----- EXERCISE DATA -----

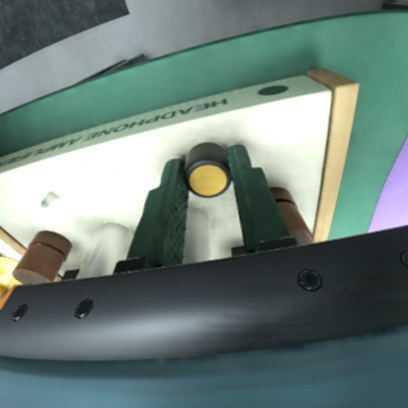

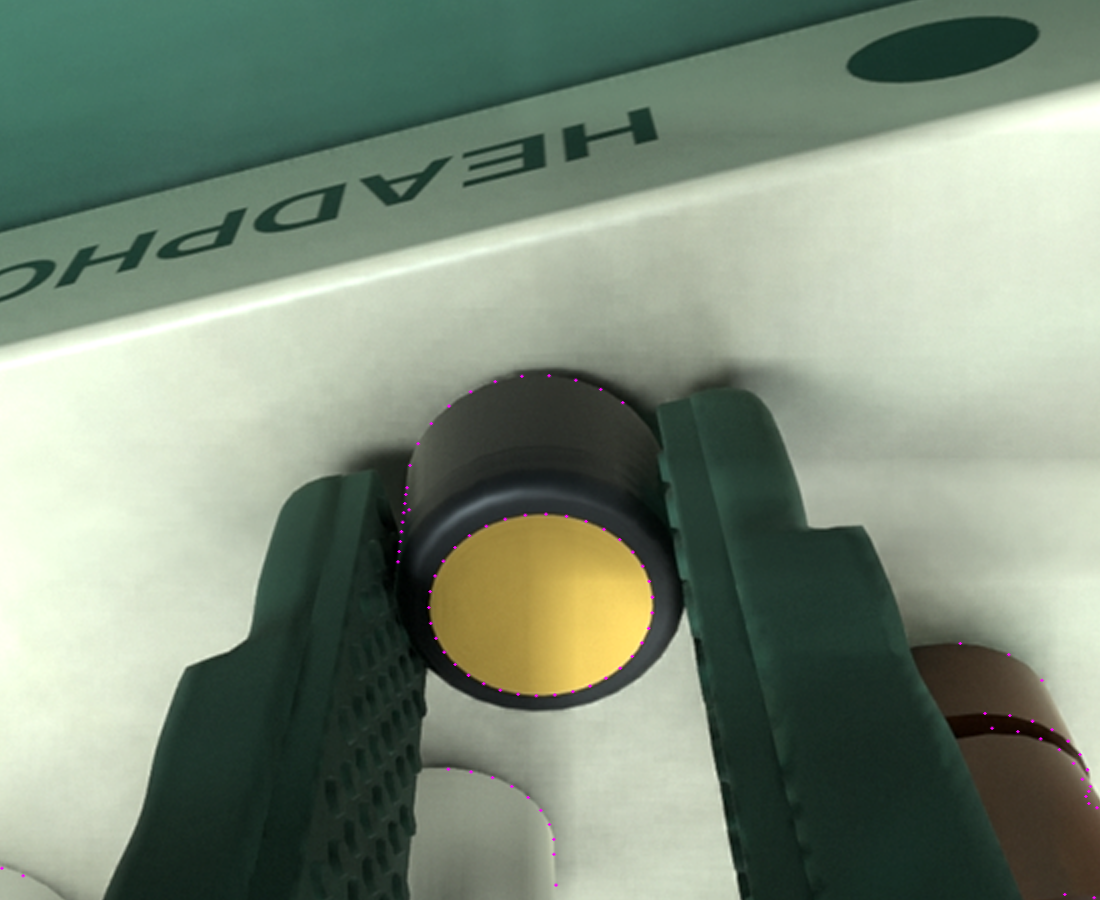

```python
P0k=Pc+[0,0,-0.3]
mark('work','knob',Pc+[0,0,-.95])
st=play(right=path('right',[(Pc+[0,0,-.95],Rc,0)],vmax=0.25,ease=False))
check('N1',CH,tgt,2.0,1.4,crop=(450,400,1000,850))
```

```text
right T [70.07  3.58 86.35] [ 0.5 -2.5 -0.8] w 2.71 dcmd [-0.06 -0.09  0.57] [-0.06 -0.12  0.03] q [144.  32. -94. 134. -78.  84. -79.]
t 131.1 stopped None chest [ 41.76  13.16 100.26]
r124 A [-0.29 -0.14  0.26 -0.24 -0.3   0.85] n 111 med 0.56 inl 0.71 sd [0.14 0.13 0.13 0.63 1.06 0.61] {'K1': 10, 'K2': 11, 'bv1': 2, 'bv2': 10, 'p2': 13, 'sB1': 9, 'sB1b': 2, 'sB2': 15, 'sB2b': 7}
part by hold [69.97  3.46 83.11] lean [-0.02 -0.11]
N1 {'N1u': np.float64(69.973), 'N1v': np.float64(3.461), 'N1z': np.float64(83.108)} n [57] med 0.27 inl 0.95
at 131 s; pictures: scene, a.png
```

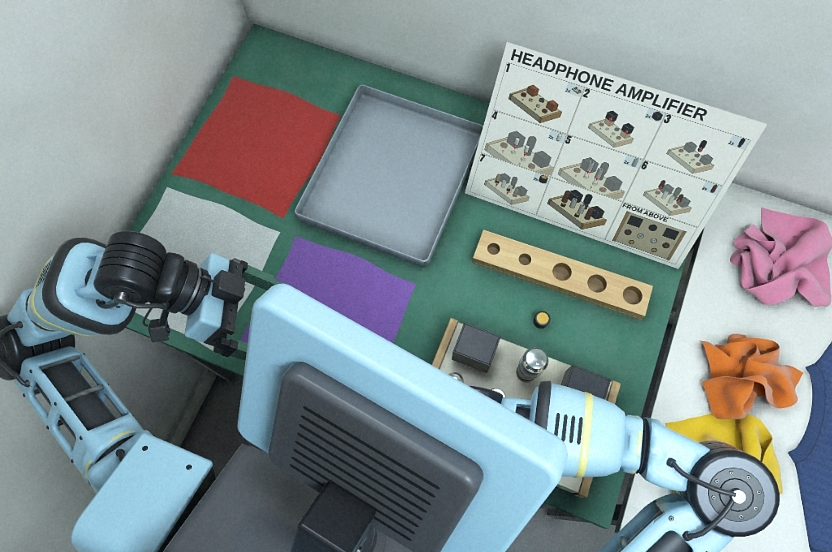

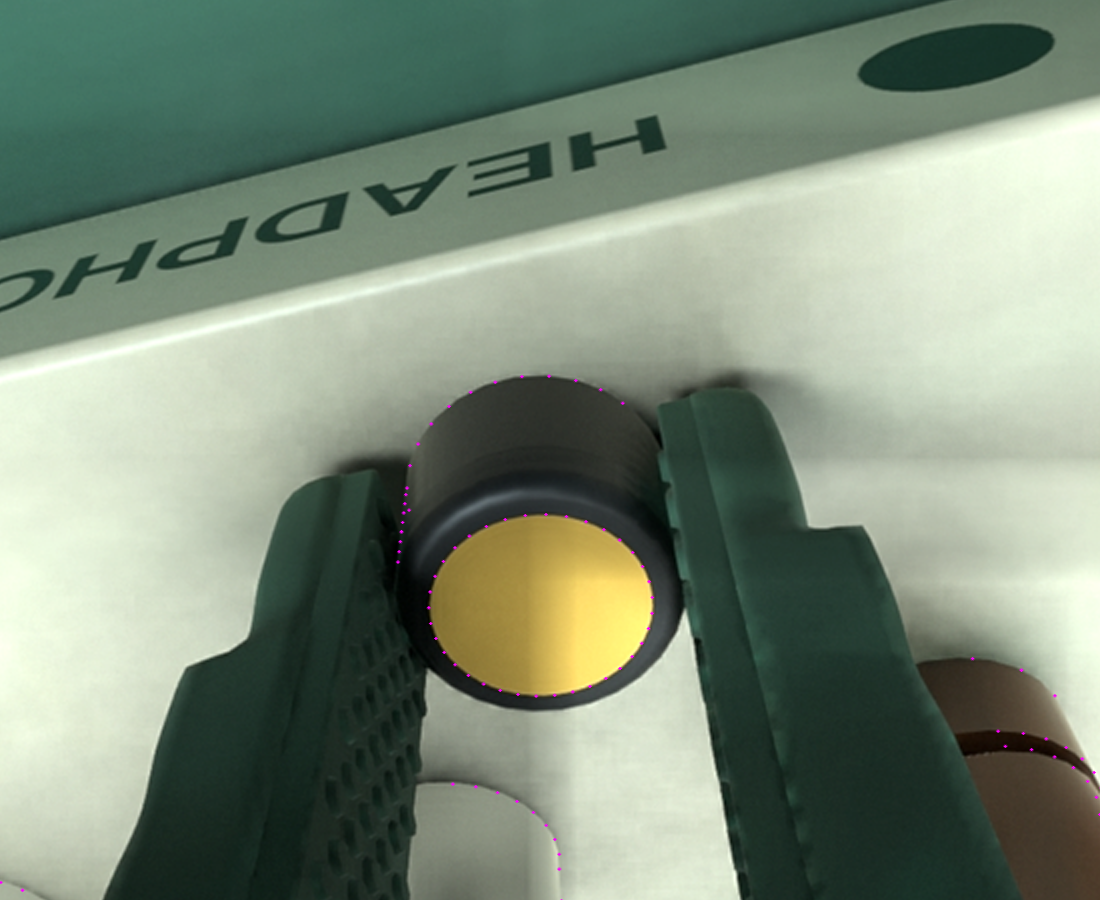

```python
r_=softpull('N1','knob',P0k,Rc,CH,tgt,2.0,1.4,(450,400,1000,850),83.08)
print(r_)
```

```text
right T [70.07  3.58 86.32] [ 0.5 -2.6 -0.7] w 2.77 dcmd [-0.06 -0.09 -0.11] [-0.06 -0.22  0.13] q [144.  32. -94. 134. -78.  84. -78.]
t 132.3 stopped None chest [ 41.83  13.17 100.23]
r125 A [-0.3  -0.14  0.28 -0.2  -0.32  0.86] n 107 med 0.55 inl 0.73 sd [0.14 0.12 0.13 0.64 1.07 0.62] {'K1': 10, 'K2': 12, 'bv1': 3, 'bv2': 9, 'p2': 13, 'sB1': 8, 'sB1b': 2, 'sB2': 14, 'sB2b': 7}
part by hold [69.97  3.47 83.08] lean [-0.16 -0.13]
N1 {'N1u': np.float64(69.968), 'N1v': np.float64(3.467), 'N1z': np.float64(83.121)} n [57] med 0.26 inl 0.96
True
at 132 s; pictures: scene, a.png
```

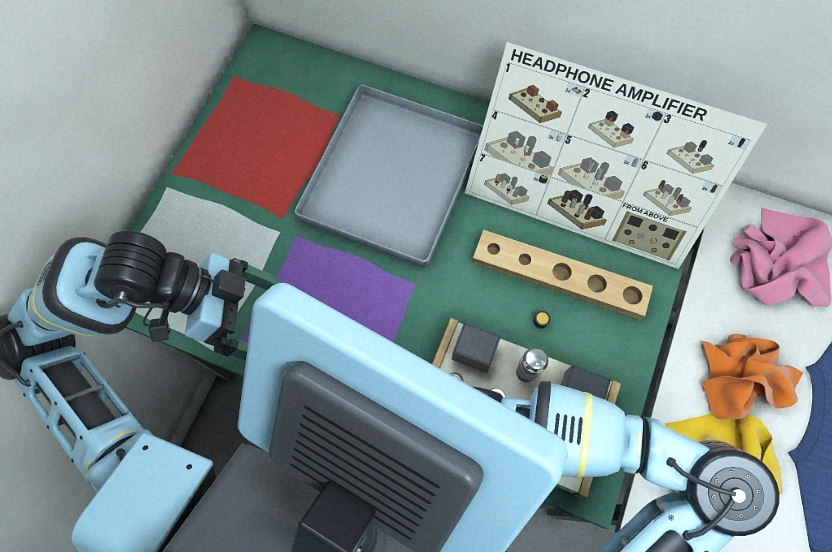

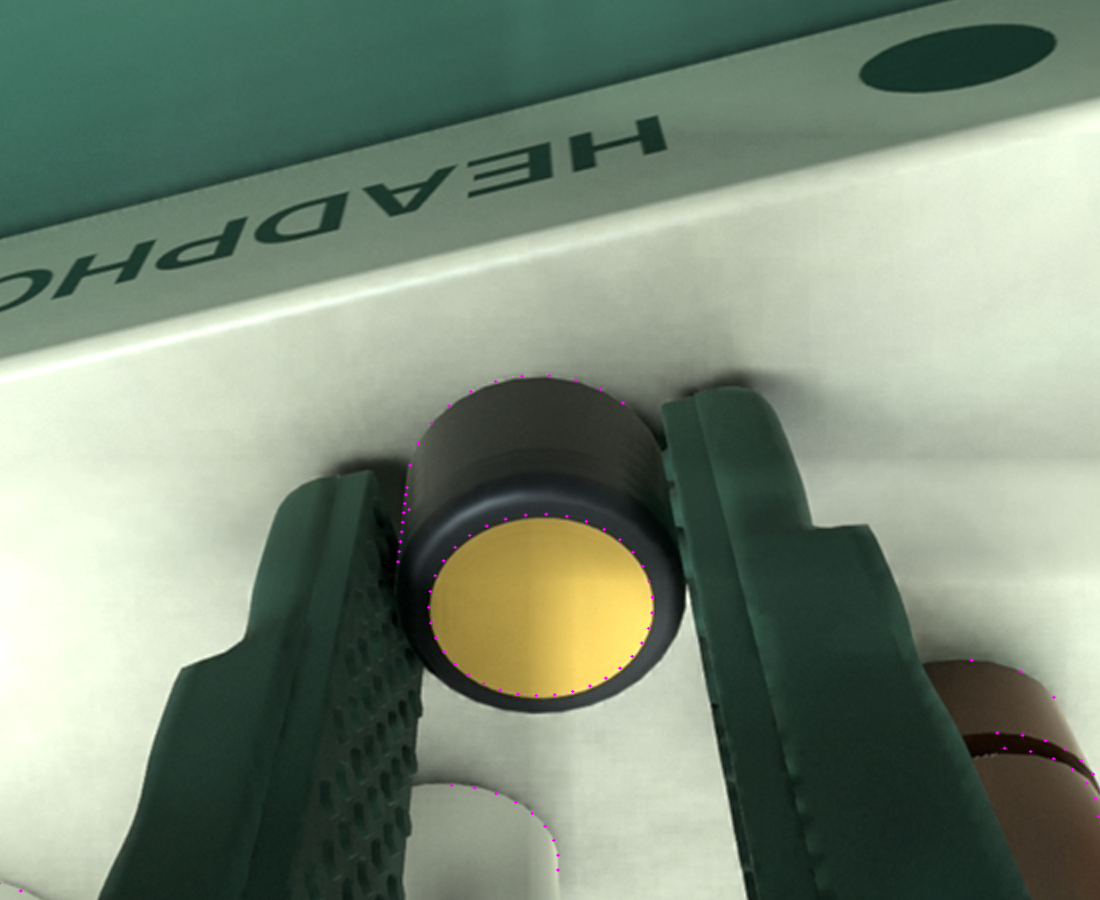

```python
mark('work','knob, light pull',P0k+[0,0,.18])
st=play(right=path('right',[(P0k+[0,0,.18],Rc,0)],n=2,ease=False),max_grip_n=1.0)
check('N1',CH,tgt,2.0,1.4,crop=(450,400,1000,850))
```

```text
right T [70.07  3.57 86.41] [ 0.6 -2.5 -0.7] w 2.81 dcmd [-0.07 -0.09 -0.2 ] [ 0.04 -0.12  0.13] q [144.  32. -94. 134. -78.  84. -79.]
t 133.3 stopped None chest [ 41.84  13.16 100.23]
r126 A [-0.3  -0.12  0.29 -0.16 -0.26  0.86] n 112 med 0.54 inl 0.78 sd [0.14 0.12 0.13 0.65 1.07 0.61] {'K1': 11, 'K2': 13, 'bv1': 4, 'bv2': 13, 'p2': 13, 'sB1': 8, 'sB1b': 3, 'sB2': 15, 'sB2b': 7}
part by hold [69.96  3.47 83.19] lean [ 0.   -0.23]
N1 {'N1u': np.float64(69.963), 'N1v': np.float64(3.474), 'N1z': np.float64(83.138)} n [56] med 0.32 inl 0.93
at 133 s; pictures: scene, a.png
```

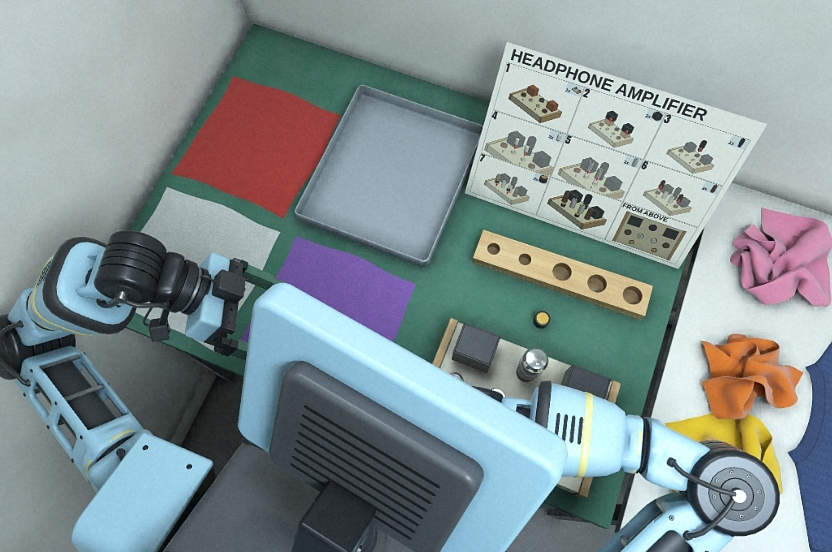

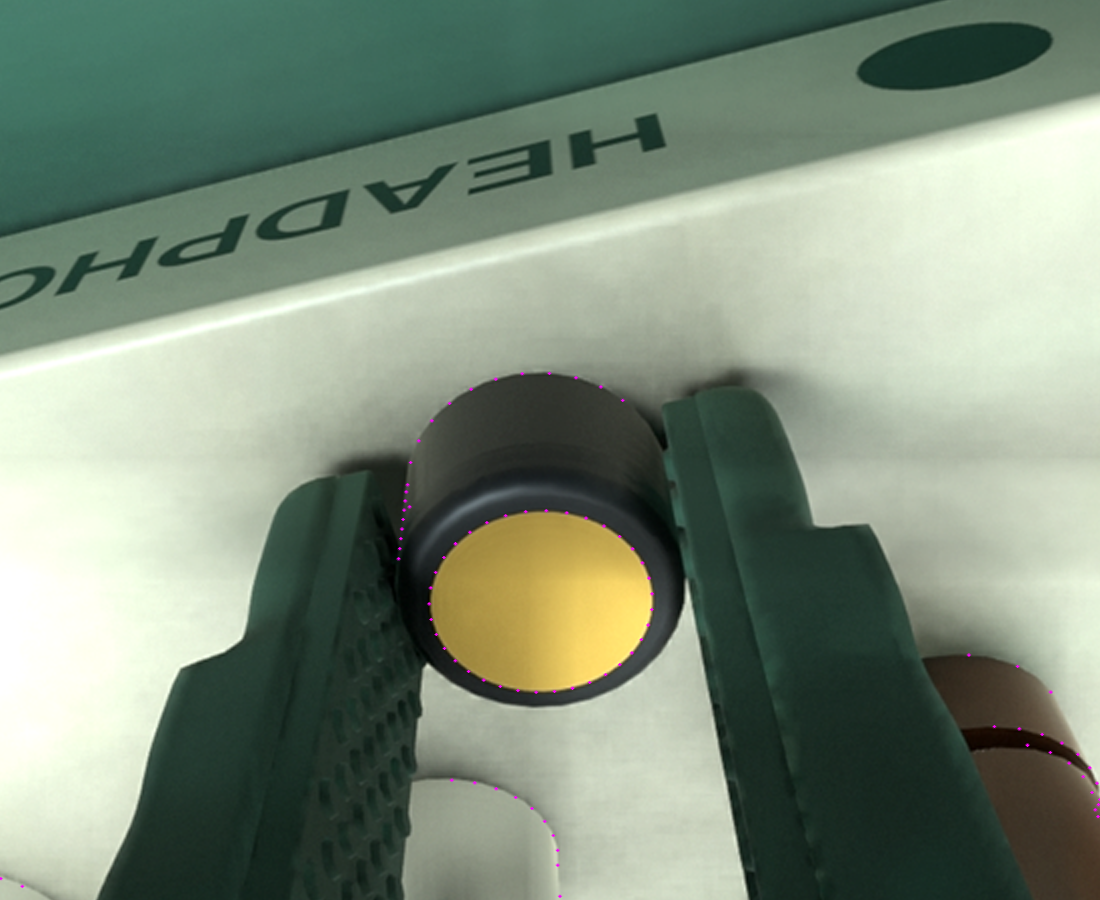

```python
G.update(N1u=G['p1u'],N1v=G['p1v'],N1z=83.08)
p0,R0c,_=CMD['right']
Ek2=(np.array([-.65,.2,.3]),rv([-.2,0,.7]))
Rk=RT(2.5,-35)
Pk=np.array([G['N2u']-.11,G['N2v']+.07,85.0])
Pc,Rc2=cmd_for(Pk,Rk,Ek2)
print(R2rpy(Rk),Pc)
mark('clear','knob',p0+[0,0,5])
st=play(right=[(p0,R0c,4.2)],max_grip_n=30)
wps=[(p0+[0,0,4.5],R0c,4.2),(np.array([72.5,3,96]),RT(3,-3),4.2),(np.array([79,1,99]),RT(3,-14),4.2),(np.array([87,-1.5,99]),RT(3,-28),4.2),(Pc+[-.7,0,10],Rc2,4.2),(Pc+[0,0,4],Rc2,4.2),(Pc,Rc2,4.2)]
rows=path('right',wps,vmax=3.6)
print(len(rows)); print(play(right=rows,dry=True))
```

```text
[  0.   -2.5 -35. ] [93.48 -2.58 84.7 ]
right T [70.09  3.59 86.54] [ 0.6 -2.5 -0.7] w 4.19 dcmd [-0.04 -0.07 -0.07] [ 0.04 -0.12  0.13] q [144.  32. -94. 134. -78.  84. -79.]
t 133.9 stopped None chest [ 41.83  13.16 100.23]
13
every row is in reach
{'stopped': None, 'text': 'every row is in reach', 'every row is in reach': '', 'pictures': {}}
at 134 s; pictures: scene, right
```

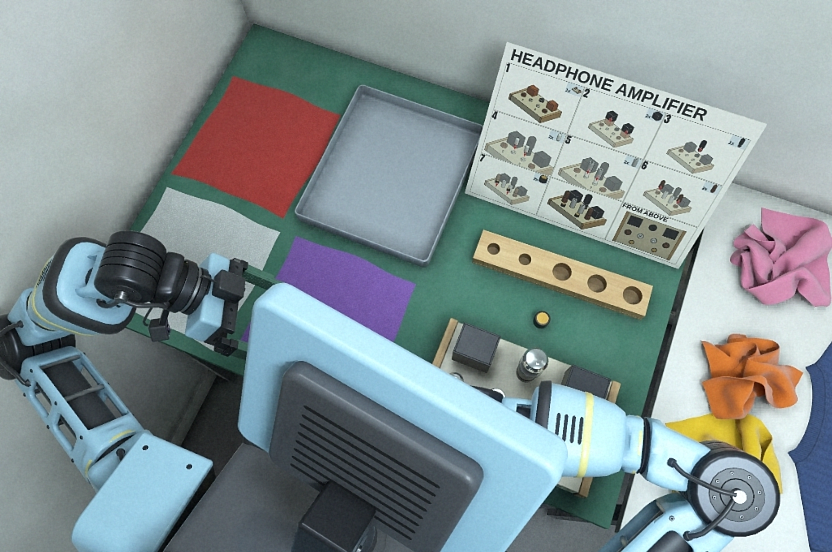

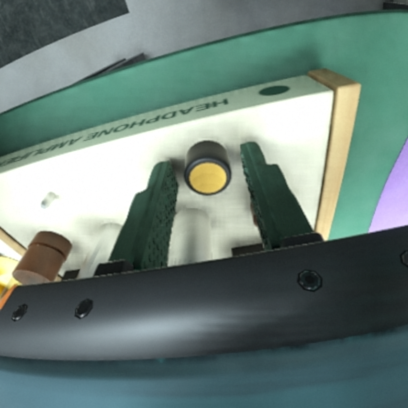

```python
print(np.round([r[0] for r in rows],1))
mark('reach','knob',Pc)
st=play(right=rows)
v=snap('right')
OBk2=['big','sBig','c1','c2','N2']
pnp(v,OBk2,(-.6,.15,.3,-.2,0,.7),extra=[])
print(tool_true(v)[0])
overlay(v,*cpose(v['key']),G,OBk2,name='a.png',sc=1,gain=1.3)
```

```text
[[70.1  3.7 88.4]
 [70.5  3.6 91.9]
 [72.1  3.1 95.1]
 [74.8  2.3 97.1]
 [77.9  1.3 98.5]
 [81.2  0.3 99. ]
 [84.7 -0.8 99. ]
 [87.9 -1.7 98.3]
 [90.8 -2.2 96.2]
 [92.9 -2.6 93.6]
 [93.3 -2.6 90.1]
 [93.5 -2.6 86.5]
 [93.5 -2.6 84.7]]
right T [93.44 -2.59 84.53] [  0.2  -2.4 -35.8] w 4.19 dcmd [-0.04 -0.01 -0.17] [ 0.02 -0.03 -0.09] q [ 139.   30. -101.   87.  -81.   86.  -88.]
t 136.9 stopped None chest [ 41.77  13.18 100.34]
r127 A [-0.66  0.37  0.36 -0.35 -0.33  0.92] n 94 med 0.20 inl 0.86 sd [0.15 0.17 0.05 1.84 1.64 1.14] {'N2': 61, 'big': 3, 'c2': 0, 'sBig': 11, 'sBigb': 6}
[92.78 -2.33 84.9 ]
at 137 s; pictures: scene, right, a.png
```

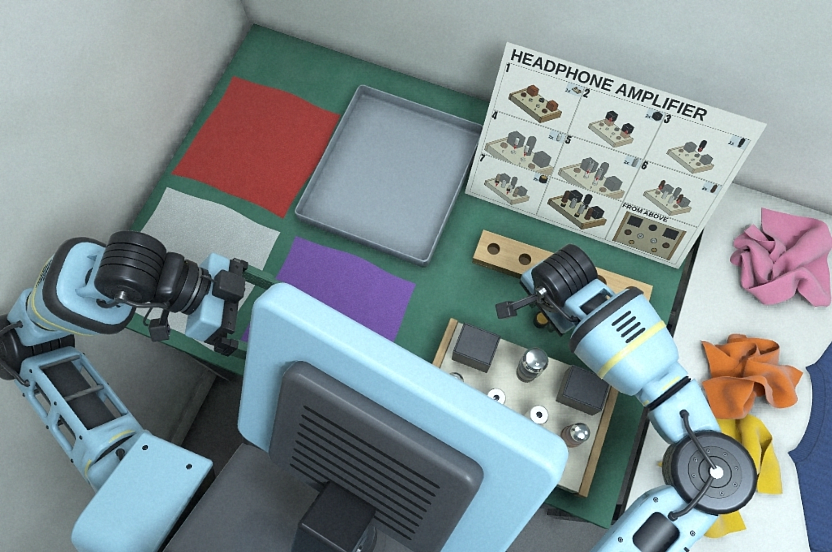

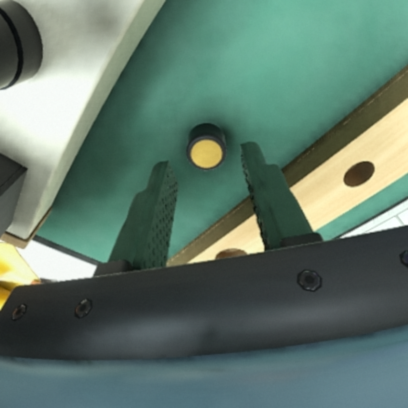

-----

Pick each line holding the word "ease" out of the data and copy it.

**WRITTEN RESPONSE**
st=play(right=path('right',[(Pc+[0,0,-.95],Rc,0)],vmax=0.25,ease=False))
st=play(right=path('right',[(P0k+[0,0,.18],Rc,0)],n=2,ease=False),max_grip_n=1.0)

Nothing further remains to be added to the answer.